Do Nurses at Civita At Danbury Stick Around?

Staff turnover at CIVITA CARE CENTER AT DANBURY is high. At 76%, the facility is 29 percentage points above the Connecticut average of 46%. Registered Nurse turnover is particularly concerning at 86%. RNs handle complex medical decisions and coordinate care — frequent RN changes can directly impact care quality. High turnover means new staff may not know residents' individual needs, medications, or preferences. It can also be disorienting for residents, especially those with dementia who rely on familiar faces. Families should ask: What is causing the turnover? What retention programs are in place? How do you ensure care continuity during staff transitions?
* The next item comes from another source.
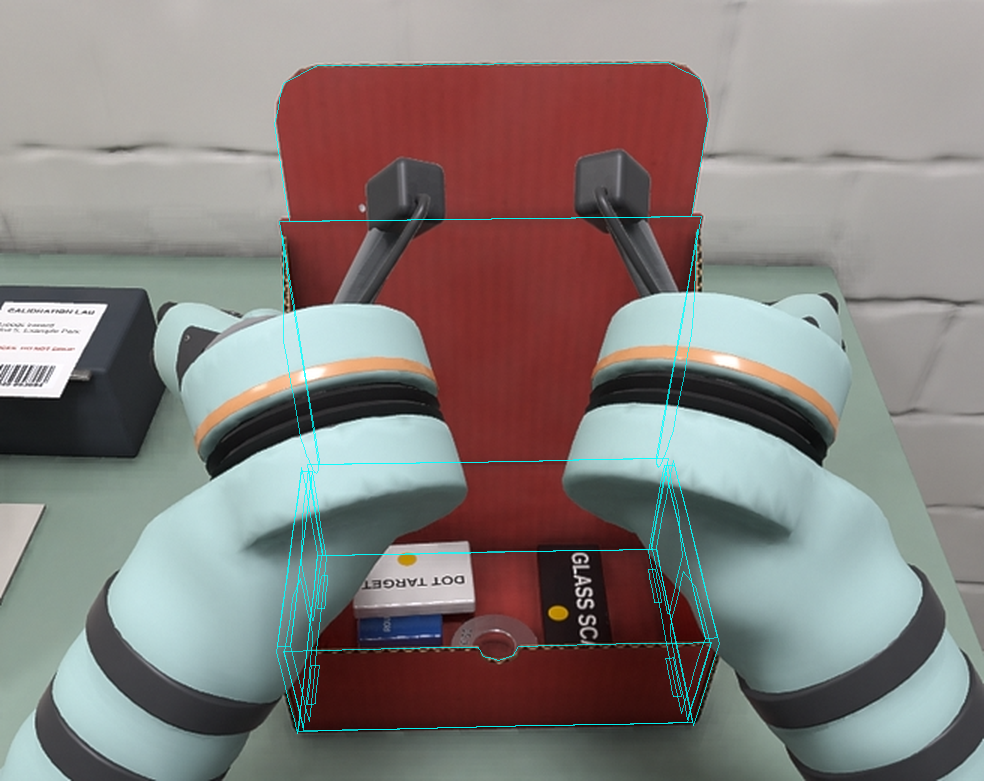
Was Civita At Danbury Ever Fined?

CIVITA CARE CENTER AT DANBURY has been fined $22,614 across 2 penalty actions. This is below the Connecticut average of $33,305. While any fine indicates a compliance issue, fines under $50,000 are relatively common and typically reflect isolated problems that were subsequently corrected. Families should ask what specific issues led to these fines and confirm they've been resolved.

Is Civita At Danbury on Any Federal Watch List?
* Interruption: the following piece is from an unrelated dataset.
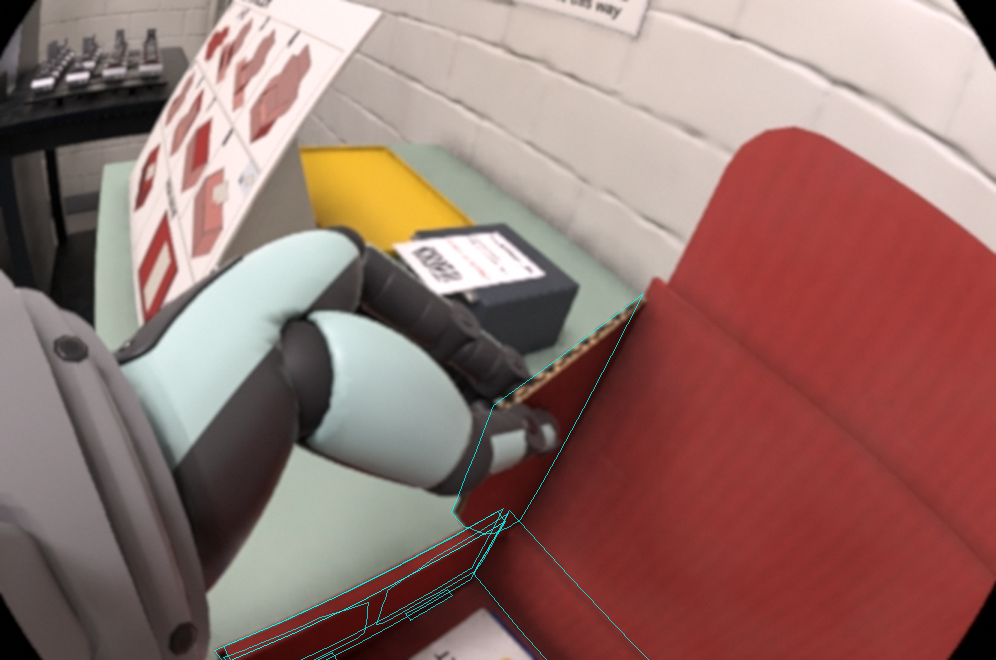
CIVITA CARE CENTER AT DANBURY is not on any federal watch list. The most significant is the Special Focus Facility (SFF) program, which identifies the bottom 1% of nursing homes nationally based on persistent, serious quality problems. Not being on this list means the facility has avoided the pattern of deficiencies that triggers enhanced federal oversight. This is a positive indicator, though families should still review the facility's inspection history directly.